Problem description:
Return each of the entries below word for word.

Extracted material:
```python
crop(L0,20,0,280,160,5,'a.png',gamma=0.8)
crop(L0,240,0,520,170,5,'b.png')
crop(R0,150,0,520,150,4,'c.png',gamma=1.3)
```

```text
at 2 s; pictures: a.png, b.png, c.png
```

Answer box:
```python
crop(L0,20,0,280,160,5,'a.png',gamma=0.8)
crop(L0,240,0,520,170,5,'b.png')
crop(R0,150,0,520,150,4,'c.png',gamma=1.3)
```

```text
at 2 s; pictures: a.png, b.png, c.png
```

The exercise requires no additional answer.